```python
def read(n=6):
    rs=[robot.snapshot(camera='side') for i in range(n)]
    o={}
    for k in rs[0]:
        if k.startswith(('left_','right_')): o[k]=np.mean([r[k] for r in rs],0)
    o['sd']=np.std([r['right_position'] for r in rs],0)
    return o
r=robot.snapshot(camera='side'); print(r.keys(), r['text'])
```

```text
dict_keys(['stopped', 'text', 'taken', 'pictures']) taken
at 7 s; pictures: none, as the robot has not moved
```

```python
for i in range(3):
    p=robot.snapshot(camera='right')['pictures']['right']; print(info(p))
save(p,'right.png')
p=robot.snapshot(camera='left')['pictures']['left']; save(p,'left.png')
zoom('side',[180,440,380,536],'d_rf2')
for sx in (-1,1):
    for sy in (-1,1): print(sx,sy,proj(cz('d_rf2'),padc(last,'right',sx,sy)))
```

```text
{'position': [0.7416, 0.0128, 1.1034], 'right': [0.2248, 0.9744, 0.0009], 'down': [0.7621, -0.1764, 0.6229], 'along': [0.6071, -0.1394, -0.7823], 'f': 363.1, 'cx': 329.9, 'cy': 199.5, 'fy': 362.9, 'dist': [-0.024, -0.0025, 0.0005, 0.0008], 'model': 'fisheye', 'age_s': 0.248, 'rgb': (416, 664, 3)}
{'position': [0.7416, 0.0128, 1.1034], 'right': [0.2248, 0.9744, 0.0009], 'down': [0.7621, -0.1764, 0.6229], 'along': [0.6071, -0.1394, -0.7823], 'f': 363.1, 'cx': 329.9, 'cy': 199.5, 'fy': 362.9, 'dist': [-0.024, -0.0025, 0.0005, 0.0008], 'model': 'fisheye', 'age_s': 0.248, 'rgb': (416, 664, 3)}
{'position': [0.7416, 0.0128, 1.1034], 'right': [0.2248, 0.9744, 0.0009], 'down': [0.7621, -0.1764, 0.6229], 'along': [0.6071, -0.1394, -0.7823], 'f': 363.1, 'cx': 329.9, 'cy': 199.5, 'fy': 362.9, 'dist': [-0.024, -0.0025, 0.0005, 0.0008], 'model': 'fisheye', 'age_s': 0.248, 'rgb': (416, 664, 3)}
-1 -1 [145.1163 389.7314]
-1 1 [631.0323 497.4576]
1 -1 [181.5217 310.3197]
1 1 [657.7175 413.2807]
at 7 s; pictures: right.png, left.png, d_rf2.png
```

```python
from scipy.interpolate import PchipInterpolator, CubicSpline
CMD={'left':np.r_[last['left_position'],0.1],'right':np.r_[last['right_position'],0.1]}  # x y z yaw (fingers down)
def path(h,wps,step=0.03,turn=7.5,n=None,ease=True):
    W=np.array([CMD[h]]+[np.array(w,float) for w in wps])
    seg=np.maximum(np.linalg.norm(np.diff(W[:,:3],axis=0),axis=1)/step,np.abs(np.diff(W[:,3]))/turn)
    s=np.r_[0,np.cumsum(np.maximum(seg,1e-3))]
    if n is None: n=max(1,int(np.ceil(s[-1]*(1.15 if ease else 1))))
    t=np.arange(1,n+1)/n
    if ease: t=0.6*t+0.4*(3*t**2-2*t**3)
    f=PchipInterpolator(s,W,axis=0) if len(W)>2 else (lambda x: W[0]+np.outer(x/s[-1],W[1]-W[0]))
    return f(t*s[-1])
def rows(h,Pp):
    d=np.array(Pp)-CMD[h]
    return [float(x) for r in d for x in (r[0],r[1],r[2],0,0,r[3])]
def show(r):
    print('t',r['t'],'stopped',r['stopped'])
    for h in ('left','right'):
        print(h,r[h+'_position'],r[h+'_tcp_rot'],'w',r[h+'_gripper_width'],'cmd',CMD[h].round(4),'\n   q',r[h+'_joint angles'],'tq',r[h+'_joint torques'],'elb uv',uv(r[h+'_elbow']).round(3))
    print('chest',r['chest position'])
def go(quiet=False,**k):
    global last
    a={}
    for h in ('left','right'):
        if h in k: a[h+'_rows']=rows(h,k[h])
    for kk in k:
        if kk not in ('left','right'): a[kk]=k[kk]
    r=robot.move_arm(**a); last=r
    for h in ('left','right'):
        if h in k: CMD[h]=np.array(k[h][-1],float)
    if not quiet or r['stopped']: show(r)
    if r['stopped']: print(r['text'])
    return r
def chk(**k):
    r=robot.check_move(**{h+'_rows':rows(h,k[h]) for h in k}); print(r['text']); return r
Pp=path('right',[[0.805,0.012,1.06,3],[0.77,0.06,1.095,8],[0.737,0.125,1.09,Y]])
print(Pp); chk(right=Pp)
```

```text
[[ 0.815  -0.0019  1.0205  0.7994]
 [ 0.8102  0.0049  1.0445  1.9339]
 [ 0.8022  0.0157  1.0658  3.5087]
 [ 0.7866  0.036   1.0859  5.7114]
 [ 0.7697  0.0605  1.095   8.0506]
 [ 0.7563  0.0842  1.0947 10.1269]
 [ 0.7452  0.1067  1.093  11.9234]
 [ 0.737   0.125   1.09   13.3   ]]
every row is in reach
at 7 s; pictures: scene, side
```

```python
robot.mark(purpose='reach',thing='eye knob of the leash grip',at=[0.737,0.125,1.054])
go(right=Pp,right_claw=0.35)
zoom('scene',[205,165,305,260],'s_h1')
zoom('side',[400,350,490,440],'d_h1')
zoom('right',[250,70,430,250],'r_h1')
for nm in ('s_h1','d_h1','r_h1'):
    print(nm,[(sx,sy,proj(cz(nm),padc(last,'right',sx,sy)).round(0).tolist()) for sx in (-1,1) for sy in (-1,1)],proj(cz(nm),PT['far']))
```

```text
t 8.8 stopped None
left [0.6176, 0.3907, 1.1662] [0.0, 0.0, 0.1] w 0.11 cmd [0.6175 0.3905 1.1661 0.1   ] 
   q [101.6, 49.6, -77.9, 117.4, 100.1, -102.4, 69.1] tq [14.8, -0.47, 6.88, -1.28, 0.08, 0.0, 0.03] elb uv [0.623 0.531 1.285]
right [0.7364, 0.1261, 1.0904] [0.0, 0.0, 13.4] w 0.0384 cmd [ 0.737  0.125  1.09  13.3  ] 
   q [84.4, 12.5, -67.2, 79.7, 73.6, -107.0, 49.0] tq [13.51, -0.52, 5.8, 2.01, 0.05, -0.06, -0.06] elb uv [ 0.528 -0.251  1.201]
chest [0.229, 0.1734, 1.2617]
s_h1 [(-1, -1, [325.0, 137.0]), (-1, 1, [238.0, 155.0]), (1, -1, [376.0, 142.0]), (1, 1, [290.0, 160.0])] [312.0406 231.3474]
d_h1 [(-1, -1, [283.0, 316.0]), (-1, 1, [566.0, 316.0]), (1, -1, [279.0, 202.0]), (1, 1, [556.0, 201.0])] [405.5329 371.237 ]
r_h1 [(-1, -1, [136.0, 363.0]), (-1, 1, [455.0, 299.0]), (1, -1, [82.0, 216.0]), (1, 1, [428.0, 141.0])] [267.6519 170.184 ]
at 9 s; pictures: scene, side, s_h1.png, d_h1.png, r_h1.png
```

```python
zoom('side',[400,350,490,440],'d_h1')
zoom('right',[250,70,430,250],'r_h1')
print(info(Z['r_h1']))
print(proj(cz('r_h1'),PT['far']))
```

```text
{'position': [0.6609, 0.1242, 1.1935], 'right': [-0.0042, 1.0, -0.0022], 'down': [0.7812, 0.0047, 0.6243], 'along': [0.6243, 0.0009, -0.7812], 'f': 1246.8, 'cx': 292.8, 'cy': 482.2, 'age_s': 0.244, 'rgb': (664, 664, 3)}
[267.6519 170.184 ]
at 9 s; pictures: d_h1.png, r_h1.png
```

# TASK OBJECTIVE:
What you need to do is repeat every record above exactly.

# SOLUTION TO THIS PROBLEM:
```python
def read(n=6):
    rs=[robot.snapshot(camera='side') for i in range(n)]
    o={}
    for k in rs[0]:
        if k.startswith(('left_','right_')): o[k]=np.mean([r[k] for r in rs],0)
    o['sd']=np.std([r['right_position'] for r in rs],0)
    return o
r=robot.snapshot(camera='side'); print(r.keys(), r['text'])
```

```text
dict_keys(['stopped', 'text', 'taken', 'pictures']) taken
at 7 s; pictures: none, as the robot has not moved
```

```python
for i in range(3):
    p=robot.snapshot(camera='right')['pictures']['right']; print(info(p))
save(p,'right.png')
p=robot.snapshot(camera='left')['pictures']['left']; save(p,'left.png')
zoom('side',[180,440,380,536],'d_rf2')
for sx in (-1,1):
    for sy in (-1,1): print(sx,sy,proj(cz('d_rf2'),padc(last,'right',sx,sy)))
```

```text
{'position': [0.7416, 0.0128, 1.1034], 'right': [0.2248, 0.9744, 0.0009], 'down': [0.7621, -0.1764, 0.6229], 'along': [0.6071, -0.1394, -0.7823], 'f': 363.1, 'cx': 329.9, 'cy': 199.5, 'fy': 362.9, 'dist': [-0.024, -0.0025, 0.0005, 0.0008], 'model': 'fisheye', 'age_s': 0.248, 'rgb': (416, 664, 3)}
{'position': [0.7416, 0.0128, 1.1034], 'right': [0.2248, 0.9744, 0.0009], 'down': [0.7621, -0.1764, 0.6229], 'along': [0.6071, -0.1394, -0.7823], 'f': 363.1, 'cx': 329.9, 'cy': 199.5, 'fy': 362.9, 'dist': [-0.024, -0.0025, 0.0005, 0.0008], 'model': 'fisheye', 'age_s': 0.248, 'rgb': (416, 664, 3)}
{'position': [0.7416, 0.0128, 1.1034], 'right': [0.2248, 0.9744, 0.0009], 'down': [0.7621, -0.1764, 0.6229], 'along': [0.6071, -0.1394, -0.7823], 'f': 363.1, 'cx': 329.9, 'cy': 199.5, 'fy': 362.9, 'dist': [-0.024, -0.0025, 0.0005, 0.0008], 'model': 'fisheye', 'age_s': 0.248, 'rgb': (416, 664, 3)}
-1 -1 [145.1163 389.7314]
-1 1 [631.0323 497.4576]
1 -1 [181.5217 310.3197]
1 1 [657.7175 413.2807]
at 7 s; pictures: right.png, left.png, d_rf2.png
```

```python
from scipy.interpolate import PchipInterpolator, CubicSpline
CMD={'left':np.r_[last['left_position'],0.1],'right':np.r_[last['right_position'],0.1]}  # x y z yaw (fingers down)
def path(h,wps,step=0.03,turn=7.5,n=None,ease=True):
    W=np.array([CMD[h]]+[np.array(w,float) for w in wps])
    seg=np.maximum(np.linalg.norm(np.diff(W[:,:3],axis=0),axis=1)/step,np.abs(np.diff(W[:,3]))/turn)
    s=np.r_[0,np.cumsum(np.maximum(seg,1e-3))]
    if n is None: n=max(1,int(np.ceil(s[-1]*(1.15 if ease else 1))))
    t=np.arange(1,n+1)/n
    if ease: t=0.6*t+0.4*(3*t**2-2*t**3)
    f=PchipInterpolator(s,W,axis=0) if len(W)>2 else (lambda x: W[0]+np.outer(x/s[-1],W[1]-W[0]))
    return f(t*s[-1])
def rows(h,Pp):
    d=np.array(Pp)-CMD[h]
    return [float(x) for r in d for x in (r[0],r[1],r[2],0,0,r[3])]
def show(r):
    print('t',r['t'],'stopped',r['stopped'])
    for h in ('left','right'):
        print(h,r[h+'_position'],r[h+'_tcp_rot'],'w',r[h+'_gripper_width'],'cmd',CMD[h].round(4),'\n   q',r[h+'_joint angles'],'tq',r[h+'_joint torques'],'elb uv',uv(r[h+'_elbow']).round(3))
    print('chest',r['chest position'])
def go(quiet=False,**k):
    global last
    a={}
    for h in ('left','right'):
        if h in k: a[h+'_rows']=rows(h,k[h])
    for kk in k:
        if kk not in ('left','right'): a[kk]=k[kk]
    r=robot.move_arm(**a); last=r
    for h in ('left','right'):
        if h in k: CMD[h]=np.array(k[h][-1],float)
    if not quiet or r['stopped']: show(r)
    if r['stopped']: print(r['text'])
    return r
def chk(**k):
    r=robot.check_move(**{h+'_rows':rows(h,k[h]) for h in k}); print(r['text']); return r
Pp=path('right',[[0.805,0.012,1.06,3],[0.77,0.06,1.095,8],[0.737,0.125,1.09,Y]])
print(Pp); chk(right=Pp)
```

```text
[[ 0.815  -0.0019  1.0205  0.7994]
 [ 0.8102  0.0049  1.0445  1.9339]
 [ 0.8022  0.0157  1.0658  3.5087]
 [ 0.7866  0.036   1.0859  5.7114]
 [ 0.7697  0.0605  1.095   8.0506]
 [ 0.7563  0.0842  1.0947 10.1269]
 [ 0.7452  0.1067  1.093  11.9234]
 [ 0.737   0.125   1.09   13.3   ]]
every row is in reach
at 7 s; pictures: scene, side
```

```python
robot.mark(purpose='reach',thing='eye knob of the leash grip',at=[0.737,0.125,1.054])
go(right=Pp,right_claw=0.35)
zoom('scene',[205,165,305,260],'s_h1')
zoom('side',[400,350,490,440],'d_h1')
zoom('right',[250,70,430,250],'r_h1')
for nm in ('s_h1','d_h1','r_h1'):
    print(nm,[(sx,sy,proj(cz(nm),padc(last,'right',sx,sy)).round(0).tolist()) for sx in (-1,1) for sy in (-1,1)],proj(cz(nm),PT['far']))
```

```text
t 8.8 stopped None
left [0.6176, 0.3907, 1.1662] [0.0, 0.0, 0.1] w 0.11 cmd [0.6175 0.3905 1.1661 0.1   ] 
   q [101.6, 49.6, -77.9, 117.4, 100.1, -102.4, 69.1] tq [14.8, -0.47, 6.88, -1.28, 0.08, 0.0, 0.03] elb uv [0.623 0.531 1.285]
right [0.7364, 0.1261, 1.0904] [0.0, 0.0, 13.4] w 0.0384 cmd [ 0.737  0.125  1.09  13.3  ] 
   q [84.4, 12.5, -67.2, 79.7, 73.6, -107.0, 49.0] tq [13.51, -0.52, 5.8, 2.01, 0.05, -0.06, -0.06] elb uv [ 0.528 -0.251  1.201]
chest [0.229, 0.1734, 1.2617]
s_h1 [(-1, -1, [325.0, 137.0]), (-1, 1, [238.0, 155.0]), (1, -1, [376.0, 142.0]), (1, 1, [290.0, 160.0])] [312.0406 231.3474]
d_h1 [(-1, -1, [283.0, 316.0]), (-1, 1, [566.0, 316.0]), (1, -1, [279.0, 202.0]), (1, 1, [556.0, 201.0])] [405.5329 371.237 ]
r_h1 [(-1, -1, [136.0, 363.0]), (-1, 1, [455.0, 299.0]), (1, -1, [82.0, 216.0]), (1, 1, [428.0, 141.0])] [267.6519 170.184 ]
at 9 s; pictures: scene, side, s_h1.png, d_h1.png, r_h1.png
```

```python
zoom('side',[400,350,490,440],'d_h1')
zoom('right',[250,70,430,250],'r_h1')
print(info(Z['r_h1']))
print(proj(cz('r_h1'),PT['far']))
```

```text
{'position': [0.6609, 0.1242, 1.1935], 'right': [-0.0042, 1.0, -0.0022], 'down': [0.7812, 0.0047, 0.6243], 'along': [0.6243, 0.0009, -0.7812], 'f': 1246.8, 'cx': 292.8, 'cy': 482.2, 'age_s': 0.244, 'rgb': (664, 664, 3)}
[267.6519 170.184 ]
at 9 s; pictures: d_h1.png, r_h1.png
```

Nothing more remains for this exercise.